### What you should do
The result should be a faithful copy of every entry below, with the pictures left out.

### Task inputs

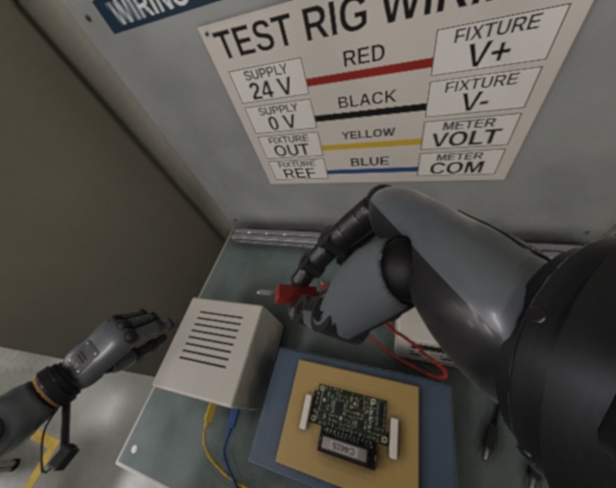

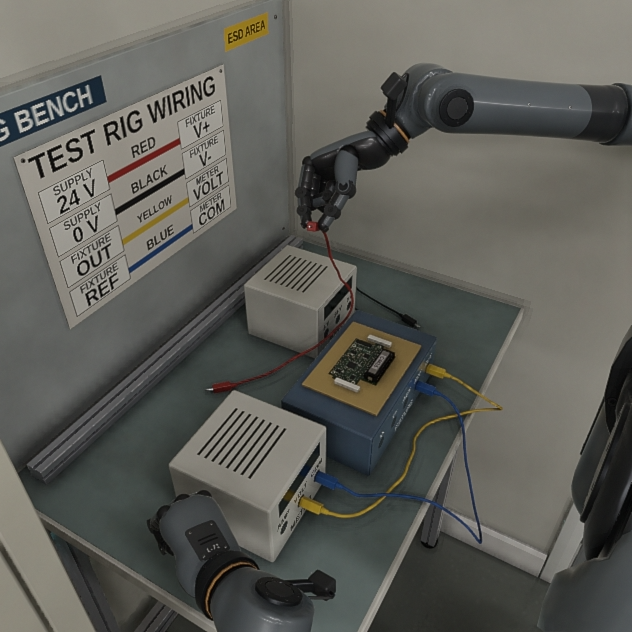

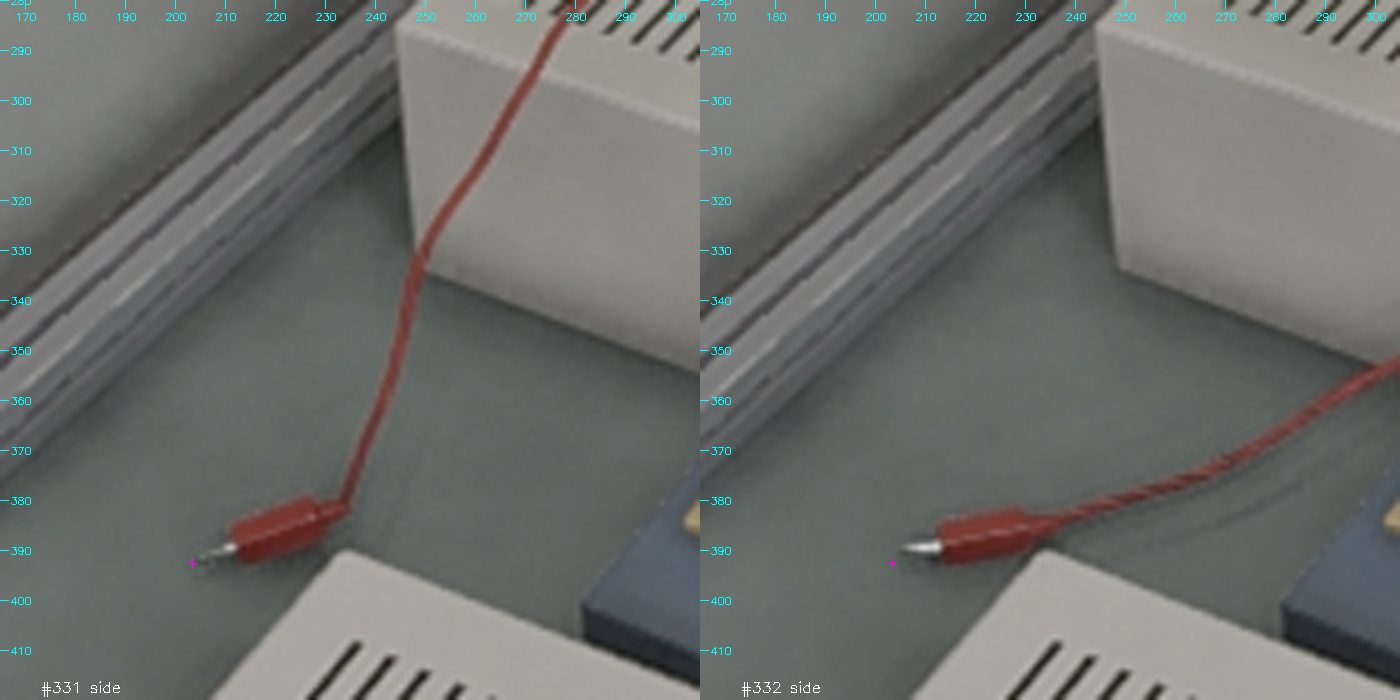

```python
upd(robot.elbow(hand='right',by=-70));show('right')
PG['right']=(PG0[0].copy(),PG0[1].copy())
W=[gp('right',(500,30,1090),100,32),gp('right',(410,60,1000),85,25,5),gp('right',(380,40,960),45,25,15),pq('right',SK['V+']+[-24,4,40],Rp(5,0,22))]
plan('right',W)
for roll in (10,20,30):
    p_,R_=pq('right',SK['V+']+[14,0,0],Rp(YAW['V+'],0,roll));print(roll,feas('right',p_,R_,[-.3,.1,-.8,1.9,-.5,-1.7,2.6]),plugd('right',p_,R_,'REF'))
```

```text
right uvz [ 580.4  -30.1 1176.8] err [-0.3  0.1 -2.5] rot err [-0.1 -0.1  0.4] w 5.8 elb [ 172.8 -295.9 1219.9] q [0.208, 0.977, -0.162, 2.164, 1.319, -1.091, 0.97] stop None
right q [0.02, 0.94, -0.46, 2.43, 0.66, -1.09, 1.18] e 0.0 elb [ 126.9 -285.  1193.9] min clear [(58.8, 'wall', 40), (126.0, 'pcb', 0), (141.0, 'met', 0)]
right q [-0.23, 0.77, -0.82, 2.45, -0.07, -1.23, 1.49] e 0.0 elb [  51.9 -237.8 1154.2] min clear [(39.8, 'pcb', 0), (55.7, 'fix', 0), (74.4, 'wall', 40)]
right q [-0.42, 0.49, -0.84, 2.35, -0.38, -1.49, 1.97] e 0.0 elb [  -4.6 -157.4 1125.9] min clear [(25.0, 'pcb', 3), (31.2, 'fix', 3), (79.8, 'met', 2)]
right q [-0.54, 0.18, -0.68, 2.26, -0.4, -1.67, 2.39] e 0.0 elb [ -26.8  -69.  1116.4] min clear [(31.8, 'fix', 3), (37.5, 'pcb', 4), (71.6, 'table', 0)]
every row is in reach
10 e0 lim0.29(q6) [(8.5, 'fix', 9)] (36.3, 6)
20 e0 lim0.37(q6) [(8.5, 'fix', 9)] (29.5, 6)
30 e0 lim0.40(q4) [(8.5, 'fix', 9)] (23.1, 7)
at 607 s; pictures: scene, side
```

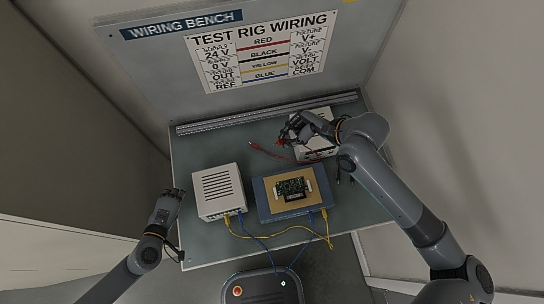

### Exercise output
```python
upd(robot.elbow(hand='right',by=-70));show('right')
PG['right']=(PG0[0].copy(),PG0[1].copy())
W=[gp('right',(500,30,1090),100,32),gp('right',(410,60,1000),85,25,5),gp('right',(380,40,960),45,25,15),pq('right',SK['V+']+[-24,4,40],Rp(5,0,22))]
plan('right',W)
for roll in (10,20,30):
    p_,R_=pq('right',SK['V+']+[14,0,0],Rp(YAW['V+'],0,roll));print(roll,feas('right',p_,R_,[-.3,.1,-.8,1.9,-.5,-1.7,2.6]),plugd('right',p_,R_,'REF'))
```

```text
right uvz [ 580.4  -30.1 1176.8] err [-0.3  0.1 -2.5] rot err [-0.1 -0.1  0.4] w 5.8 elb [ 172.8 -295.9 1219.9] q [0.208, 0.977, -0.162, 2.164, 1.319, -1.091, 0.97] stop None
right q [0.02, 0.94, -0.46, 2.43, 0.66, -1.09, 1.18] e 0.0 elb [ 126.9 -285.  1193.9] min clear [(58.8, 'wall', 40), (126.0, 'pcb', 0), (141.0, 'met', 0)]
right q [-0.23, 0.77, -0.82, 2.45, -0.07, -1.23, 1.49] e 0.0 elb [  51.9 -237.8 1154.2] min clear [(39.8, 'pcb', 0), (55.7, 'fix', 0), (74.4, 'wall', 40)]
right q [-0.42, 0.49, -0.84, 2.35, -0.38, -1.49, 1.97] e 0.0 elb [  -4.6 -157.4 1125.9] min clear [(25.0, 'pcb', 3), (31.2, 'fix', 3), (79.8, 'met', 2)]
right q [-0.54, 0.18, -0.68, 2.26, -0.4, -1.67, 2.39] e 0.0 elb [ -26.8  -69.  1116.4] min clear [(31.8, 'fix', 3), (37.5, 'pcb', 4), (71.6, 'table', 0)]
every row is in reach
10 e0 lim0.29(q6) [(8.5, 'fix', 9)] (36.3, 6)
20 e0 lim0.37(q6) [(8.5, 'fix', 9)] (29.5, 6)
30 e0 lim0.40(q4) [(8.5, 'fix', 9)] (23.1, 7)
at 607 s; pictures: scene, side
```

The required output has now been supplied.